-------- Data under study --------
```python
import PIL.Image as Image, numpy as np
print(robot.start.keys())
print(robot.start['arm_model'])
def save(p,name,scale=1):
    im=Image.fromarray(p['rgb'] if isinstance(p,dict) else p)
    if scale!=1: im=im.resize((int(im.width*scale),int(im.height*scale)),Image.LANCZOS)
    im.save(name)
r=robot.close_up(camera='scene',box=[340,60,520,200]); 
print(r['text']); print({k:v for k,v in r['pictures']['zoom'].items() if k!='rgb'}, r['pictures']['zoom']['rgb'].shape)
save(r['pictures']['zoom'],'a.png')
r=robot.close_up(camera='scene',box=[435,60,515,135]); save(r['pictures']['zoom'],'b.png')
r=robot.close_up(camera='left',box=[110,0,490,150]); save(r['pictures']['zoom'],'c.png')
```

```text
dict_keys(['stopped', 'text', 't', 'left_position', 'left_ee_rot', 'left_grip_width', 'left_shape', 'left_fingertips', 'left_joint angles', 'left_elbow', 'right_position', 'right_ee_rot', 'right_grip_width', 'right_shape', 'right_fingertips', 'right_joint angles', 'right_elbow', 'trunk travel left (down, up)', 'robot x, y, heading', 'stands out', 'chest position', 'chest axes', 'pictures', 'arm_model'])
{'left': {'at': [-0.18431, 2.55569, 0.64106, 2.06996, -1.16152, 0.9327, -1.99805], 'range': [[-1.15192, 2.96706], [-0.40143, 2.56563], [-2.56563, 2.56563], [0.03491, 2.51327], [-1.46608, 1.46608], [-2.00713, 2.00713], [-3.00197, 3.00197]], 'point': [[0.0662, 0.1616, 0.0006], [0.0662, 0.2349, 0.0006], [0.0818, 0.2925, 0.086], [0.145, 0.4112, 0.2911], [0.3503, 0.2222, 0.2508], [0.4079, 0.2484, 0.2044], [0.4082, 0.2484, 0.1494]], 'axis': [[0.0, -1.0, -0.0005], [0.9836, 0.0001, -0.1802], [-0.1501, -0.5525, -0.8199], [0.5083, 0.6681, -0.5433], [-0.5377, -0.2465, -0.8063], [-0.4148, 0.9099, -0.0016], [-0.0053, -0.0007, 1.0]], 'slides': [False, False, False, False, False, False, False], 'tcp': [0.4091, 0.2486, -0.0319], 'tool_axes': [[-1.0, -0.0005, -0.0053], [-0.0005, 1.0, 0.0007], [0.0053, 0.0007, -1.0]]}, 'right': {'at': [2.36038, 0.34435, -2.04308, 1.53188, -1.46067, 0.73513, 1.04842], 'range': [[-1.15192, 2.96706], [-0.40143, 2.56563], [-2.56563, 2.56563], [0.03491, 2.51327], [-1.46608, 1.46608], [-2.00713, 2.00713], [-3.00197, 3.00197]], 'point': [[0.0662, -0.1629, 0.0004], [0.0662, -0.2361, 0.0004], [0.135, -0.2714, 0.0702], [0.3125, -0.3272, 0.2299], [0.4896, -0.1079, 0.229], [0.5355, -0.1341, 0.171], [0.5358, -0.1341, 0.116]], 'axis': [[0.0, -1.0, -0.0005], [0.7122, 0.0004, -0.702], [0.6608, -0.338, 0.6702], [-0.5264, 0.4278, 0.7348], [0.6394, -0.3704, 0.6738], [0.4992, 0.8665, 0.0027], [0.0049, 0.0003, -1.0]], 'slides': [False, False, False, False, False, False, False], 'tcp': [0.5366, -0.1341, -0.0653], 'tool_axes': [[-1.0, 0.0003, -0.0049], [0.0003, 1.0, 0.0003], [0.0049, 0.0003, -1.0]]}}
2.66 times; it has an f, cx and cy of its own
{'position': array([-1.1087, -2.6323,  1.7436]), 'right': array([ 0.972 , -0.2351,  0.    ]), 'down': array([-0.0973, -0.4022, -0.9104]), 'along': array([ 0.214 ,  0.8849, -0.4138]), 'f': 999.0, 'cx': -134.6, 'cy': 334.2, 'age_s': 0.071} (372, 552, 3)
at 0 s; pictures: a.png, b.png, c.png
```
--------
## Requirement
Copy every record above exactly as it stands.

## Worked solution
```python
import PIL.Image as Image, numpy as np
print(robot.start.keys())
print(robot.start['arm_model'])
def save(p,name,scale=1):
    im=Image.fromarray(p['rgb'] if isinstance(p,dict) else p)
    if scale!=1: im=im.resize((int(im.width*scale),int(im.height*scale)),Image.LANCZOS)
    im.save(name)
r=robot.close_up(camera='scene',box=[340,60,520,200]); 
print(r['text']); print({k:v for k,v in r['pictures']['zoom'].items() if k!='rgb'}, r['pictures']['zoom']['rgb'].shape)
save(r['pictures']['zoom'],'a.png')
r=robot.close_up(camera='scene',box=[435,60,515,135]); save(r['pictures']['zoom'],'b.png')
r=robot.close_up(camera='left',box=[110,0,490,150]); save(r['pictures']['zoom'],'c.png')
```

```text
dict_keys(['stopped', 'text', 't', 'left_position', 'left_ee_rot', 'left_grip_width', 'left_shape', 'left_fingertips', 'left_joint angles', 'left_elbow', 'right_position', 'right_ee_rot', 'right_grip_width', 'right_shape', 'right_fingertips', 'right_joint angles', 'right_elbow', 'trunk travel left (down, up)', 'robot x, y, heading', 'stands out', 'chest position', 'chest axes', 'pictures', 'arm_model'])
{'left': {'at': [-0.18431, 2.55569, 0.64106, 2.06996, -1.16152, 0.9327, -1.99805], 'range': [[-1.15192, 2.96706], [-0.40143, 2.56563], [-2.56563, 2.56563], [0.03491, 2.51327], [-1.46608, 1.46608], [-2.00713, 2.00713], [-3.00197, 3.00197]], 'point': [[0.0662, 0.1616, 0.0006], [0.0662, 0.2349, 0.0006], [0.0818, 0.2925, 0.086], [0.145, 0.4112, 0.2911], [0.3503, 0.2222, 0.2508], [0.4079, 0.2484, 0.2044], [0.4082, 0.2484, 0.1494]], 'axis': [[0.0, -1.0, -0.0005], [0.9836, 0.0001, -0.1802], [-0.1501, -0.5525, -0.8199], [0.5083, 0.6681, -0.5433], [-0.5377, -0.2465, -0.8063], [-0.4148, 0.9099, -0.0016], [-0.0053, -0.0007, 1.0]], 'slides': [False, False, False, False, False, False, False], 'tcp': [0.4091, 0.2486, -0.0319], 'tool_axes': [[-1.0, -0.0005, -0.0053], [-0.0005, 1.0, 0.0007], [0.0053, 0.0007, -1.0]]}, 'right': {'at': [2.36038, 0.34435, -2.04308, 1.53188, -1.46067, 0.73513, 1.04842], 'range': [[-1.15192, 2.96706], [-0.40143, 2.56563], [-2.56563, 2.56563], [0.03491, 2.51327], [-1.46608, 1.46608], [-2.00713, 2.00713], [-3.00197, 3.00197]], 'point': [[0.0662, -0.1629, 0.0004], [0.0662, -0.2361, 0.0004], [0.135, -0.2714, 0.0702], [0.3125, -0.3272, 0.2299], [0.4896, -0.1079, 0.229], [0.5355, -0.1341, 0.171], [0.5358, -0.1341, 0.116]], 'axis': [[0.0, -1.0, -0.0005], [0.7122, 0.0004, -0.702], [0.6608, -0.338, 0.6702], [-0.5264, 0.4278, 0.7348], [0.6394, -0.3704, 0.6738], [0.4992, 0.8665, 0.0027], [0.0049, 0.0003, -1.0]], 'slides': [False, False, False, False, False, False, False], 'tcp': [0.5366, -0.1341, -0.0653], 'tool_axes': [[-1.0, 0.0003, -0.0049], [0.0003, 1.0, 0.0003], [0.0049, 0.0003, -1.0]]}}
2.66 times; it has an f, cx and cy of its own
{'position': array([-1.1087, -2.6323,  1.7436]), 'right': array([ 0.972 , -0.2351,  0.    ]), 'down': array([-0.0973, -0.4022, -0.9104]), 'along': array([ 0.214 ,  0.8849, -0.4138]), 'f': 999.0, 'cx': -134.6, 'cy': 334.2, 'age_s': 0.071} (372, 552, 3)
at 0 s; pictures: a.png, b.png, c.png
```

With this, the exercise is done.